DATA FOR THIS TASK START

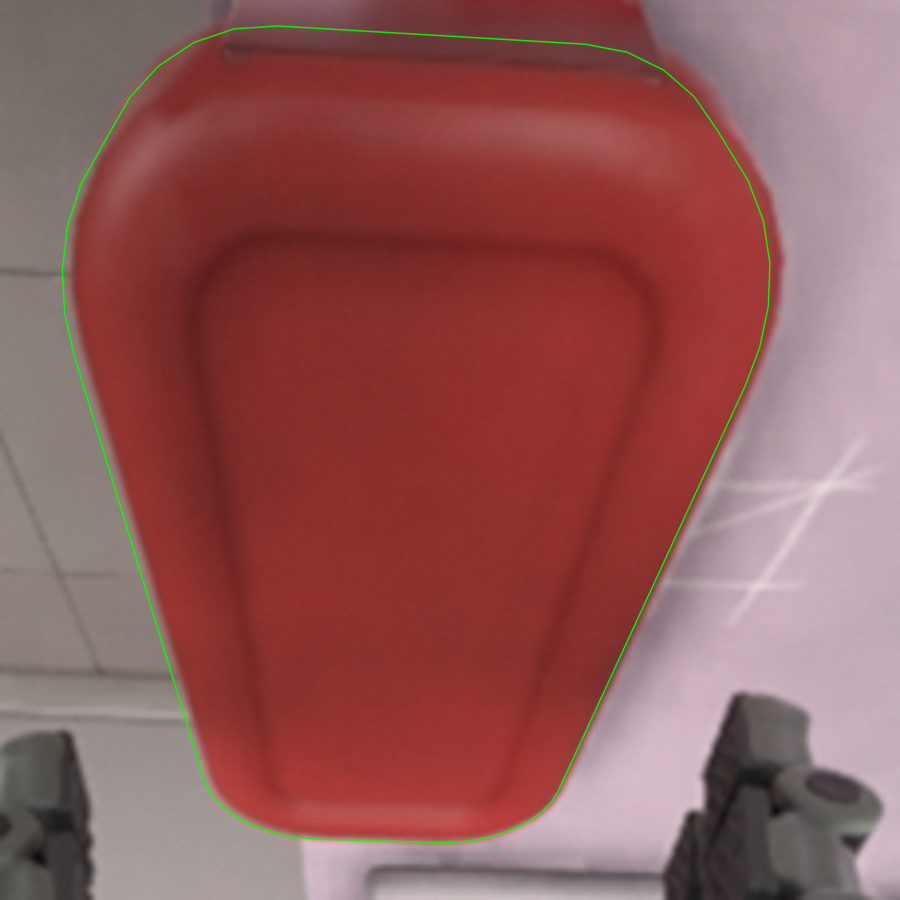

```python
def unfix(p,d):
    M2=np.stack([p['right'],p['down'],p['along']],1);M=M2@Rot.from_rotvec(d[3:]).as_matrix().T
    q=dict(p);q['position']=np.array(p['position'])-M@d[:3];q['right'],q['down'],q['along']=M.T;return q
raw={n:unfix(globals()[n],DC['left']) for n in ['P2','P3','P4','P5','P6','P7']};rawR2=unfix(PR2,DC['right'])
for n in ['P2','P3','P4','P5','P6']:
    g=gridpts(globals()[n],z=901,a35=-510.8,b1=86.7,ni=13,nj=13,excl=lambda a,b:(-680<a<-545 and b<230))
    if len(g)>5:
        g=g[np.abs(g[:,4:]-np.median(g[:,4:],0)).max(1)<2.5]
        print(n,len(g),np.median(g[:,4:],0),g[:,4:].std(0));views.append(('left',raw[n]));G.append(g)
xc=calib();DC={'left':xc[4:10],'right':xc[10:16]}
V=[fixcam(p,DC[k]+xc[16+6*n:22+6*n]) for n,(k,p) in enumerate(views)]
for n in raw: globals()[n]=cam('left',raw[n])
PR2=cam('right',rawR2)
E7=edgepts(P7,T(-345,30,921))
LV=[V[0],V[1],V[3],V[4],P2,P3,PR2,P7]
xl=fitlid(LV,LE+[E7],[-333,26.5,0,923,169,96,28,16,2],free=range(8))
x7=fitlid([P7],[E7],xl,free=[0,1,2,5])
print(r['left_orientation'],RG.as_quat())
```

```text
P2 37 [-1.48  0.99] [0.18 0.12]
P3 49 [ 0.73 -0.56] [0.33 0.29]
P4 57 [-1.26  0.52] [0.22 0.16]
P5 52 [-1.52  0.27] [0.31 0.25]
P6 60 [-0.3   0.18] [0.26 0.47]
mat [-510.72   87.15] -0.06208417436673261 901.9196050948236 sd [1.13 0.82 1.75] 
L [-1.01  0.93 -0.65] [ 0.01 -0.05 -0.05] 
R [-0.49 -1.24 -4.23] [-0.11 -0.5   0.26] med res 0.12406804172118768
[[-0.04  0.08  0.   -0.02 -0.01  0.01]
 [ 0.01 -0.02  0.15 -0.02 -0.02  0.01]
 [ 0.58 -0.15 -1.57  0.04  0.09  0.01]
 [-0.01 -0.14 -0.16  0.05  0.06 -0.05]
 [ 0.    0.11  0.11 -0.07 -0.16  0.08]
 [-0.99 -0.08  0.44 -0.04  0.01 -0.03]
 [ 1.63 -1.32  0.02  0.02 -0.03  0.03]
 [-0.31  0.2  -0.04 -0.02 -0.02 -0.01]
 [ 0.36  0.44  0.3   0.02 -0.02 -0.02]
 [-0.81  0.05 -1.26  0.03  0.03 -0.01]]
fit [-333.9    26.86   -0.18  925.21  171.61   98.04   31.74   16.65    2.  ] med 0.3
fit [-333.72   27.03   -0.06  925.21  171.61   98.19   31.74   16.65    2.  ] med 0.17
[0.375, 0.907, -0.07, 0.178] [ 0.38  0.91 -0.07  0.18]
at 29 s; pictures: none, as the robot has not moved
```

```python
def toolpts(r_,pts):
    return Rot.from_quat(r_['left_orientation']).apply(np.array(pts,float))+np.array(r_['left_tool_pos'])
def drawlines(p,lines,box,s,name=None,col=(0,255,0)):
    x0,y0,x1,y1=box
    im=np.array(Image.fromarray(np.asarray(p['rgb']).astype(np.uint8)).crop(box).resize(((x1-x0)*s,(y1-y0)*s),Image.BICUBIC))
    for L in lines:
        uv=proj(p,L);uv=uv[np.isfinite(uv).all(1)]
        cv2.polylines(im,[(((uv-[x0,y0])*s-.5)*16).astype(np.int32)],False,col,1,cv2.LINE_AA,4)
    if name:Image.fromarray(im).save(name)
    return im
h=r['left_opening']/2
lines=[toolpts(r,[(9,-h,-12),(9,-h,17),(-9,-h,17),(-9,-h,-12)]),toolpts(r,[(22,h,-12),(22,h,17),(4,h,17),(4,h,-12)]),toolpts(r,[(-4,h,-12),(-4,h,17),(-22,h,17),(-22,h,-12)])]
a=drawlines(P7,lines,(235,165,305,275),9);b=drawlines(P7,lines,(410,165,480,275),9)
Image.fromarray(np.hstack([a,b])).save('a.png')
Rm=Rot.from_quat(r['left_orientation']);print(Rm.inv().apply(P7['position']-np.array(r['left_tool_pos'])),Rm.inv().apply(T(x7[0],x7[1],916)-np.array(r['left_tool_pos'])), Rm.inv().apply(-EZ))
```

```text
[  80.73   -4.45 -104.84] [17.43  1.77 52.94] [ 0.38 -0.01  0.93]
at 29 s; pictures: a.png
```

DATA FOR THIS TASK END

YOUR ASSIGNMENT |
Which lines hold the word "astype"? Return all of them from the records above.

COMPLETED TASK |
    im=np.array(Image.fromarray(np.asarray(p['rgb']).astype(np.uint8)).crop(box).resize(((x1-x0)*s,(y1-y0)*s),Image.BICUBIC))
        cv2.polylines(im,[(((uv-[x0,y0])*s-.5)*16).astype(np.int32)],False,col,1,cv2.LINE_AA,4)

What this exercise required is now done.